Thursday, November 13, 2014

AFI Fest Review: Stations of the Cross

When I was a child, I talked like a child, I thought like a child, I reasoned like a child.  When I became a man, I put the ways of childhood behind me.    1 Corinthians 13:11

It is a burden to be a person of faith.  Religious teachers may say otherwise - that by having faith and keeping one's eyes on eternity, the trials of life become easier to bear - but walking by the guidelines of a text is difficult, and the quest for righteousness is in vain.  But the be a person if faith is also a testament to one's character: the pursuit of holiness is noble, even when the extreme focus is to the detriment of oneself and others.

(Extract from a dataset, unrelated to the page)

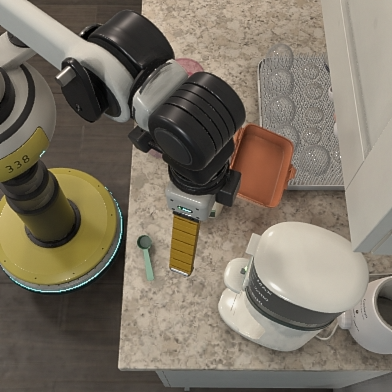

Dietrich Bruggermann's Stations of the Cross is a theatrical examination of the dangers of a child's faith, and the toll it takes to follow in the footsteps of Christ.  Fourteen year-old Maria (Lea van Acken) and her family are part of a fundamentalist Catholic church that takes radical stances on secular music, inter-gender relatioships, and dancing.  Maria and her fellow confirmees - the film opens with the children attending their last class before confirmation - are encouraged to be warriors of the church, and to denounce sin wherever and whenever they find it.  As the class files out and Maria stays behind, the burden is already evident.

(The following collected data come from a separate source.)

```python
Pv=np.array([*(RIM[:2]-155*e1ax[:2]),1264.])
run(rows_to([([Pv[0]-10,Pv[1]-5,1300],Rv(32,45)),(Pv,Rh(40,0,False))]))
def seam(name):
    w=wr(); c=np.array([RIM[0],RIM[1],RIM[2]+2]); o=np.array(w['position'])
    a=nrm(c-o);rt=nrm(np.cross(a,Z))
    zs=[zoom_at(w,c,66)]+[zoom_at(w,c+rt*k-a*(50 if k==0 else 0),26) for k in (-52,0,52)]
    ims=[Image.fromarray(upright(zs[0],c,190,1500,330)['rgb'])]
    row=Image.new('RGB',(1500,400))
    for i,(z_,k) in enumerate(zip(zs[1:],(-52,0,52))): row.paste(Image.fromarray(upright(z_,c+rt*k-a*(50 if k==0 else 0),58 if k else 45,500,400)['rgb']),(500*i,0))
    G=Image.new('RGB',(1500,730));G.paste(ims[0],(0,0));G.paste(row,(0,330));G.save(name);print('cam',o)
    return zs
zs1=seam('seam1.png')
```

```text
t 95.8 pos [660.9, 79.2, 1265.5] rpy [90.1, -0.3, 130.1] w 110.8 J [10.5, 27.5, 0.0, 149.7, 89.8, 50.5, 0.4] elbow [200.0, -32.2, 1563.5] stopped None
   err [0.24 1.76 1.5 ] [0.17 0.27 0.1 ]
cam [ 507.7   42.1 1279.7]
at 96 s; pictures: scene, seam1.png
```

Bruggermann's film is formally daring.  Each Station of the Cross is listed on a black screen, then plays out in the life of Maria.  There are fourteen stations, and thus fourteen scenes, each composed of a single shot.  The camera rarely moves, creating cramped stages on which the action unfolds, the characters carefully moving (or not) within it.  The rigid frame fits Maria's internal struggle to follow her religion's strict teachings; it's all too easy to go astray, to walk out of the frame into the unbelieving world beyond.

In Maria's gaunt form, we see the toll it takes to be of a focused spiritual mind.  Though not yet confirmed, she is expected to live as an adult, to be fully accountable for her missteps and sins, even those she isn't sure if she committed (as we see in a gripping confession scene).  Van Acken is an incredible young actress; she articulates the desire to live a holy life with utter adolescent conviction without losing the innocence her character is expected to have left behind.  There is such joy in Maria's sorrow, such victory as she loses the remnants of a normal childhood.  It's an astounding turn.

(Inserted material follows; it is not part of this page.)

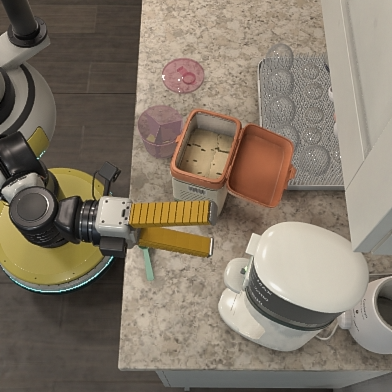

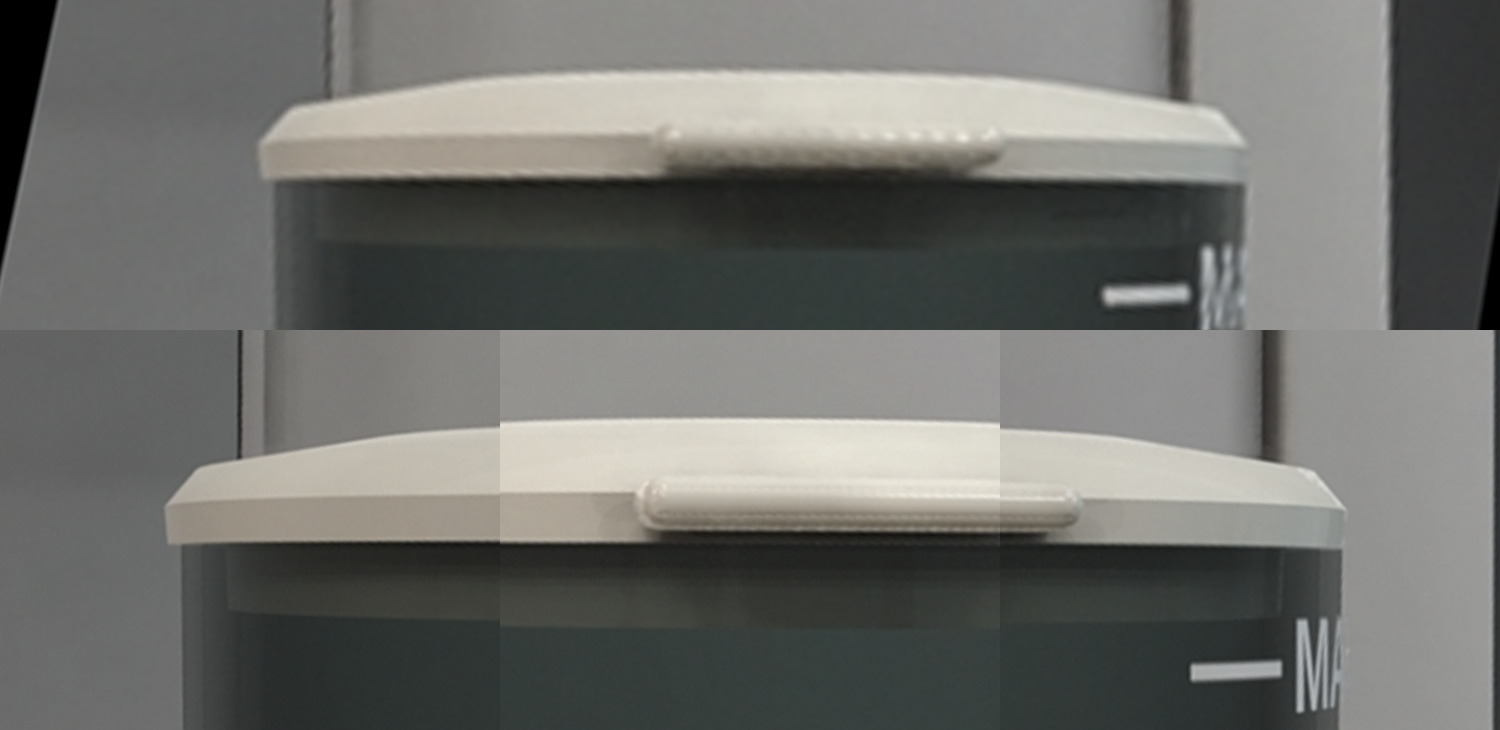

Those familiar with what happened to Jesus (spoiler alert: things don't go well for him) will know to expect some tragic turns, but the film isn't a blanket indictment of religion or Christian faith.  Instead, it warns us, like the old song, to teach our children well; they are so easily influenced, even easily brainwashed.  The latter seems to be at work in Maria's case.  Many roads lead to Rome, says a certain salesman in the film's penultimate scene.  There are different paths to holiness, and it's a shame to close any of them off when children are still finding their feet, wondering which direction to run.  Why burden them from birth with such a heavy cross to carry?